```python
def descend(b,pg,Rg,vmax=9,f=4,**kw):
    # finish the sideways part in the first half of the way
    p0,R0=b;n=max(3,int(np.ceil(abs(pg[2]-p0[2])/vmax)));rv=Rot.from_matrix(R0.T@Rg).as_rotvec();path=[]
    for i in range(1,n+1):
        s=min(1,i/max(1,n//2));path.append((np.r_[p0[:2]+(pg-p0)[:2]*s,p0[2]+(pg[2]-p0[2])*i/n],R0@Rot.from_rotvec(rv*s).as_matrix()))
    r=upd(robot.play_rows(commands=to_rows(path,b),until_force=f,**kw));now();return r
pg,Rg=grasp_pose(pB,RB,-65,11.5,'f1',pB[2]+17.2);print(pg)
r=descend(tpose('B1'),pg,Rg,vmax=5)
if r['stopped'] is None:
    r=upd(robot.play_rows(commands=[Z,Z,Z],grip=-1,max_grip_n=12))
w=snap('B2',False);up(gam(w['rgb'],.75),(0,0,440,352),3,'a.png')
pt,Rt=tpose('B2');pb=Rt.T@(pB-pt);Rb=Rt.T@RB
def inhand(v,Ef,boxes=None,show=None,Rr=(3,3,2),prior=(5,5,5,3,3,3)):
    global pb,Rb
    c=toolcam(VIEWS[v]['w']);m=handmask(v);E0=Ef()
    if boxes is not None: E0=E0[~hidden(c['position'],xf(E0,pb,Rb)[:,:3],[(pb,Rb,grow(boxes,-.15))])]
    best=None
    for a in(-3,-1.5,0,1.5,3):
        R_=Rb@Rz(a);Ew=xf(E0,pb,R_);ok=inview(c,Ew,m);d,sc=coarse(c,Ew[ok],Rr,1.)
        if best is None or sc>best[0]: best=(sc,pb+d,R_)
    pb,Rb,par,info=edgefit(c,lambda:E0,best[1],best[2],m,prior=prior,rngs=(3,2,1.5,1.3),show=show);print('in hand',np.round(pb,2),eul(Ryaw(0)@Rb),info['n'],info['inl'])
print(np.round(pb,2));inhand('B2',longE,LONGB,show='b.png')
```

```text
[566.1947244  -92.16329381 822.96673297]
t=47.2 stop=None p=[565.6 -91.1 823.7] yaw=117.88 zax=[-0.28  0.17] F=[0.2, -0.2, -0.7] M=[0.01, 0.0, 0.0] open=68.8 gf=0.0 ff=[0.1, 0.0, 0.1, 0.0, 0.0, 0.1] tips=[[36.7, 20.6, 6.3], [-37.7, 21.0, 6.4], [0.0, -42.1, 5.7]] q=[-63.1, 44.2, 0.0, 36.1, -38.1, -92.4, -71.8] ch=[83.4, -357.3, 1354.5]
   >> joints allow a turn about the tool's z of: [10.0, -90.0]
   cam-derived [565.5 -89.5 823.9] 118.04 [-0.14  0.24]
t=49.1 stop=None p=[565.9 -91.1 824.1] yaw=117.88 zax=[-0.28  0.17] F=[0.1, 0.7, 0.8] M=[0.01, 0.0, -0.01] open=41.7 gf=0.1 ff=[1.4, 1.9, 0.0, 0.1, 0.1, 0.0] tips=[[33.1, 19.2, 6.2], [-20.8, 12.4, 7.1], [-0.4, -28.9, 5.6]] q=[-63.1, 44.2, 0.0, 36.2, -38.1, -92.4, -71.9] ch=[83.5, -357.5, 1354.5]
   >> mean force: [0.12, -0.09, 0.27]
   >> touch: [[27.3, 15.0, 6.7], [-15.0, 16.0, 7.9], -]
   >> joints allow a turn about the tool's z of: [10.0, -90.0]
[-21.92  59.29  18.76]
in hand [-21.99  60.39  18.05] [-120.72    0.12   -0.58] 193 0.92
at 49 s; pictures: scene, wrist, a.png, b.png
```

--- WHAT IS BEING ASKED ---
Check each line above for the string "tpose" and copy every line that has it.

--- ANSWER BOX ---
r=descend(tpose('B1'),pg,Rg,vmax=5)
pt,Rt=tpose('B2');pb=Rt.T@(pB-pt);Rb=Rt.T@RB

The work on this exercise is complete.